旧フィンランド領のカレリアからの避難民は政治的な勢力となり、その要望はフィンランドがドイツの支援を受けてソ連と戦う動機となった。1941年8月29日、ヴィープリはフィンランド軍によって奪回され、フィンランド政府はモスクワ講和条約で失った地域を併合した。その年のうちに9千7百人が帰還し、1942年には1万6千人となった。2万8千人まで戻った住民は、ノルマンディー上陸作戦と平行して行われた赤軍大規模な攻勢の前に、再び避難民となった。1944年6月20日に街は陥落したが、タリ=イハンタラの戦いでフィンランド軍はソ連の攻撃を止めた。

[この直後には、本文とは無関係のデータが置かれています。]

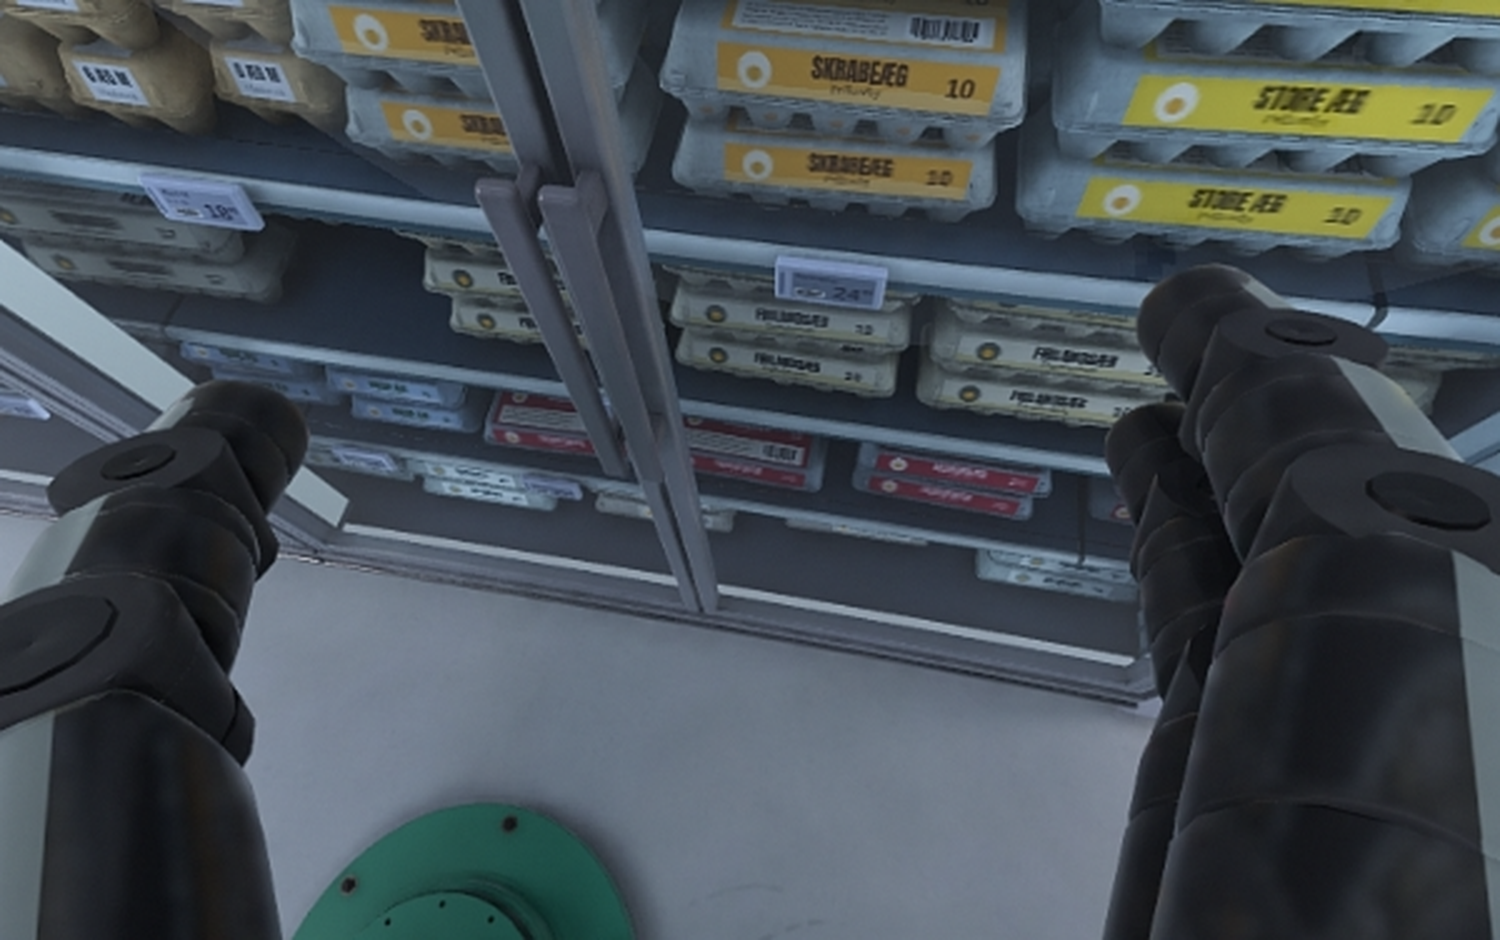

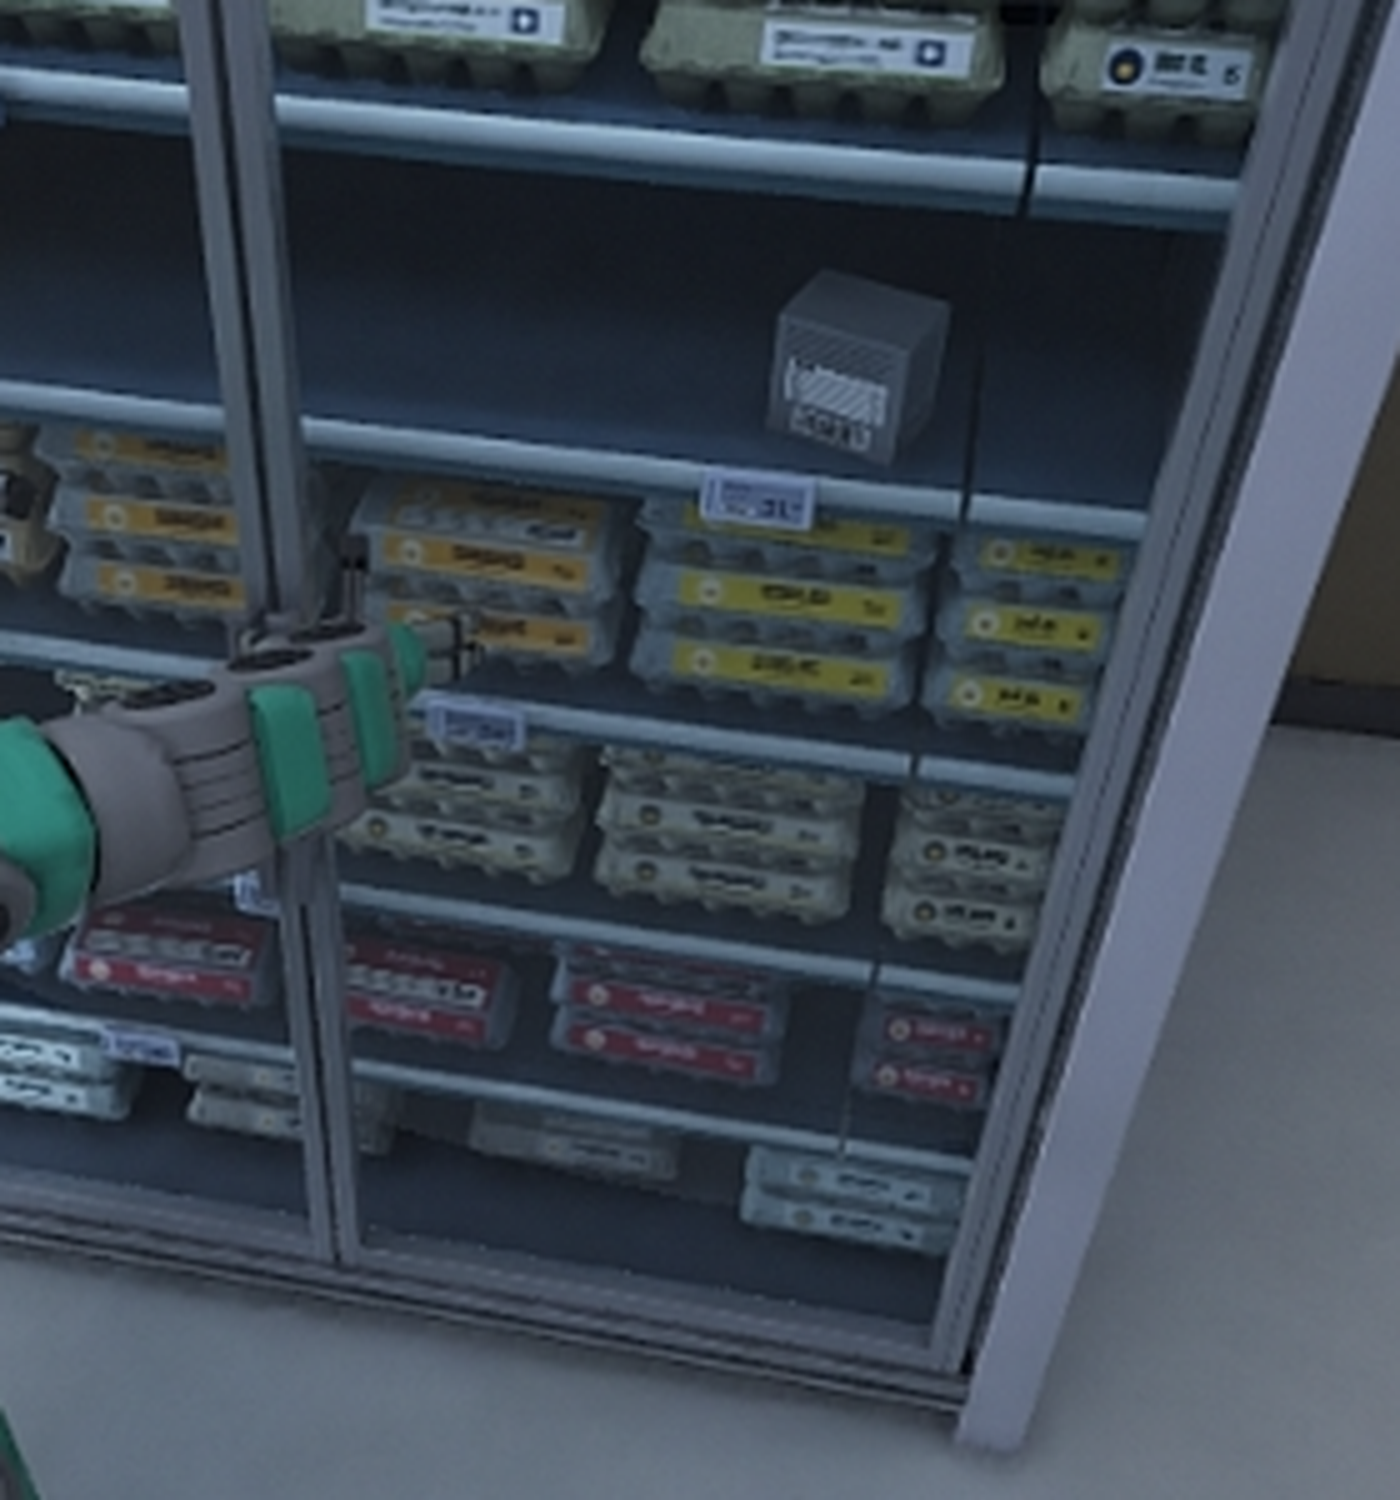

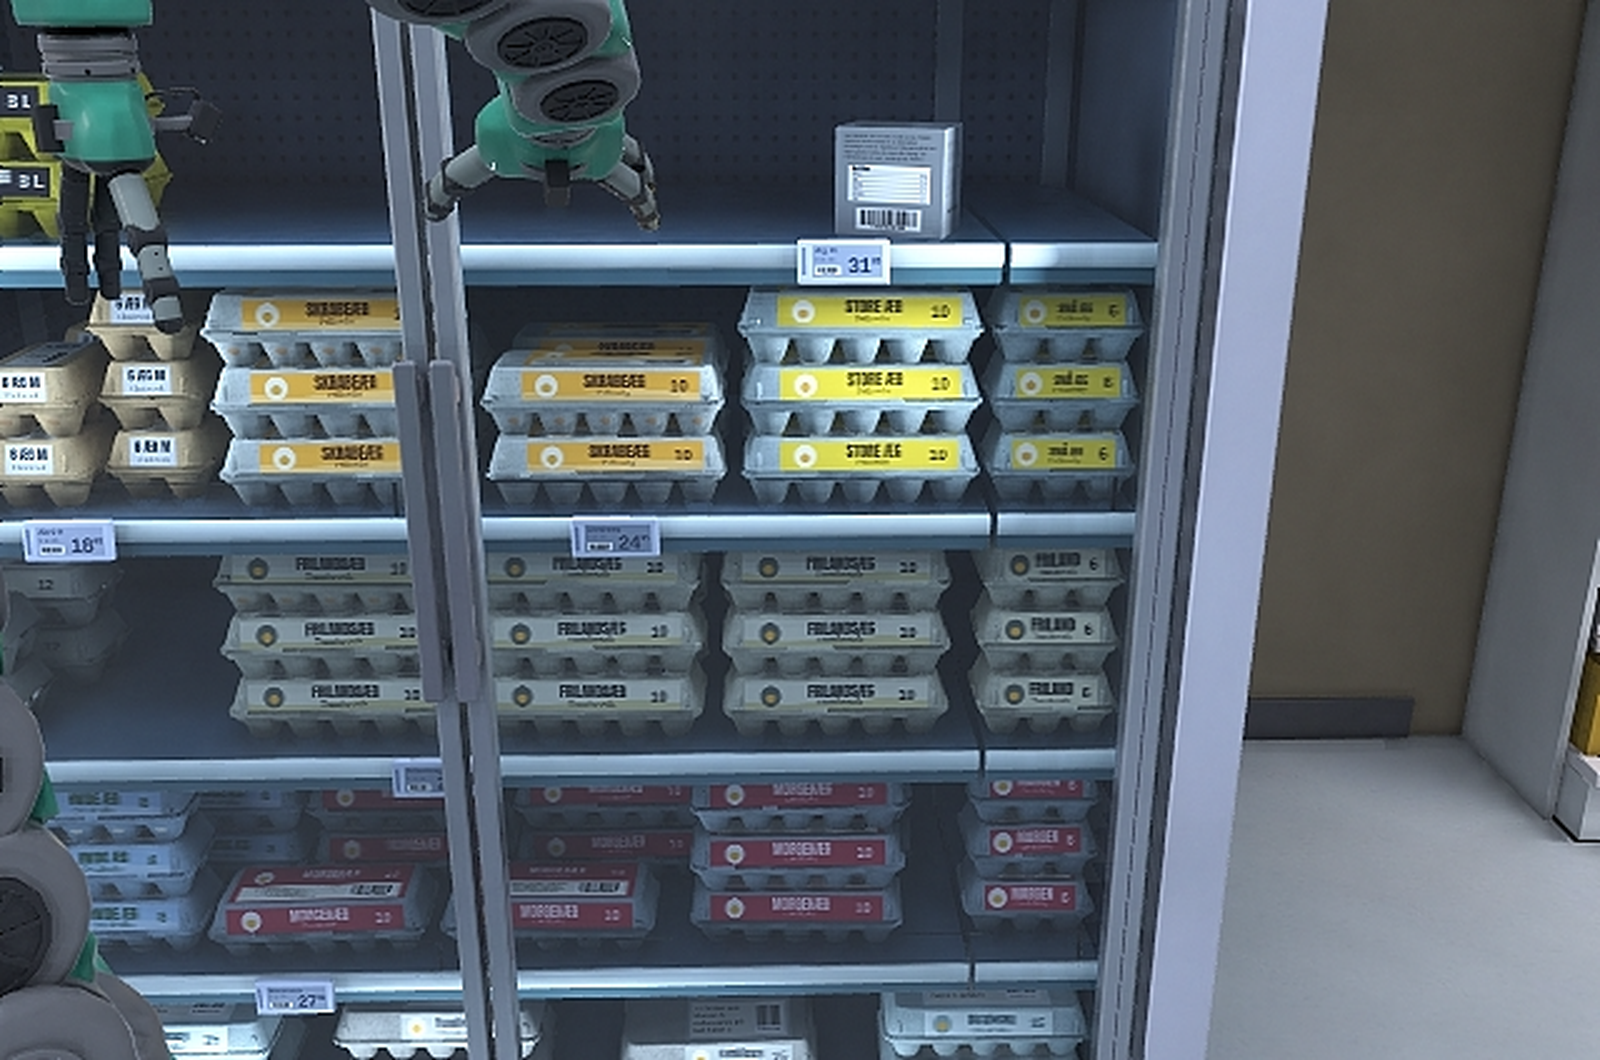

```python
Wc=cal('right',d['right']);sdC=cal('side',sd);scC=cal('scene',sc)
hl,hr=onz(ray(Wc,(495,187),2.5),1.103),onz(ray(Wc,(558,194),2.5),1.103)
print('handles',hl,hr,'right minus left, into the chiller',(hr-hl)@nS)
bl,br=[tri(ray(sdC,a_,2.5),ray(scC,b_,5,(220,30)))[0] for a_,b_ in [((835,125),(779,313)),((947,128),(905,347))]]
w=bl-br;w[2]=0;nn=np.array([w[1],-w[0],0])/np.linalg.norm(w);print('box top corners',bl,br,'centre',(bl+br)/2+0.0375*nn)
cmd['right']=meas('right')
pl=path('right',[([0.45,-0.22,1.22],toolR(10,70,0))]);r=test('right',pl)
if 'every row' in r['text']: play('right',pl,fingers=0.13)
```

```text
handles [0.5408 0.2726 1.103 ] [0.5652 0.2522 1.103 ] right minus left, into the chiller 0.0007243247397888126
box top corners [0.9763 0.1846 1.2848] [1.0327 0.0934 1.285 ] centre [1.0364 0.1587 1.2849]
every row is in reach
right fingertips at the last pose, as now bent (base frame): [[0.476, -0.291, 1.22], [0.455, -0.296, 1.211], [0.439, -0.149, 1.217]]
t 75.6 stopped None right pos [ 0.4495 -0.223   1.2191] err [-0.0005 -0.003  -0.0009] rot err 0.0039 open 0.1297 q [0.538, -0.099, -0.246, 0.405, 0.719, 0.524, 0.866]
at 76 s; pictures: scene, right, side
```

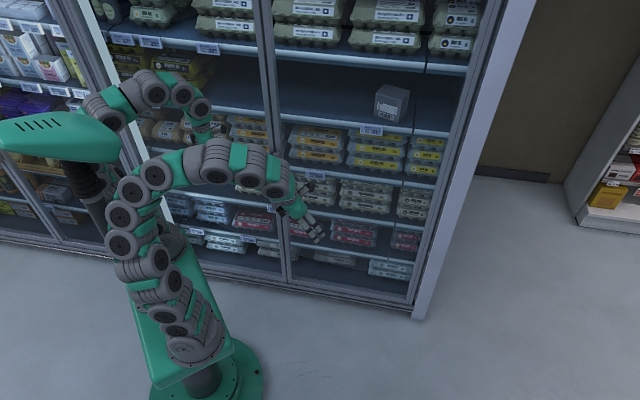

1944年9月19日のモスクワ休戦条約によって、国境線はモスクワ講和条約のものに戻り、パリ条約でフィンランドはヴィープリを放棄した。ヴィープリはレニングラード州に編入されてヴィボルグと名前を変え、ソ連全土からの移住者が集まった。

冬のモン・レポス
ヴィープリ図書館

2019年10月1日より、電子査証によるサンクトペテルブルクおよびレニングラード州への訪問が可能となった[2][3]。 (詳細はロシアの査証政策を参照)

名所

ヴィボルグでもっとも有名な場所は、ヴィボルグ城(en)である。13世紀にスウェーデン人によって建てられ、1891年から1894年に大規模に再建された。「丸い塔」とラサウス塔は16世紀半ばに建てられたもの。アルヴァ・アールトによるヴィープリ図書館は、近代建築の歴史における基準点となっている。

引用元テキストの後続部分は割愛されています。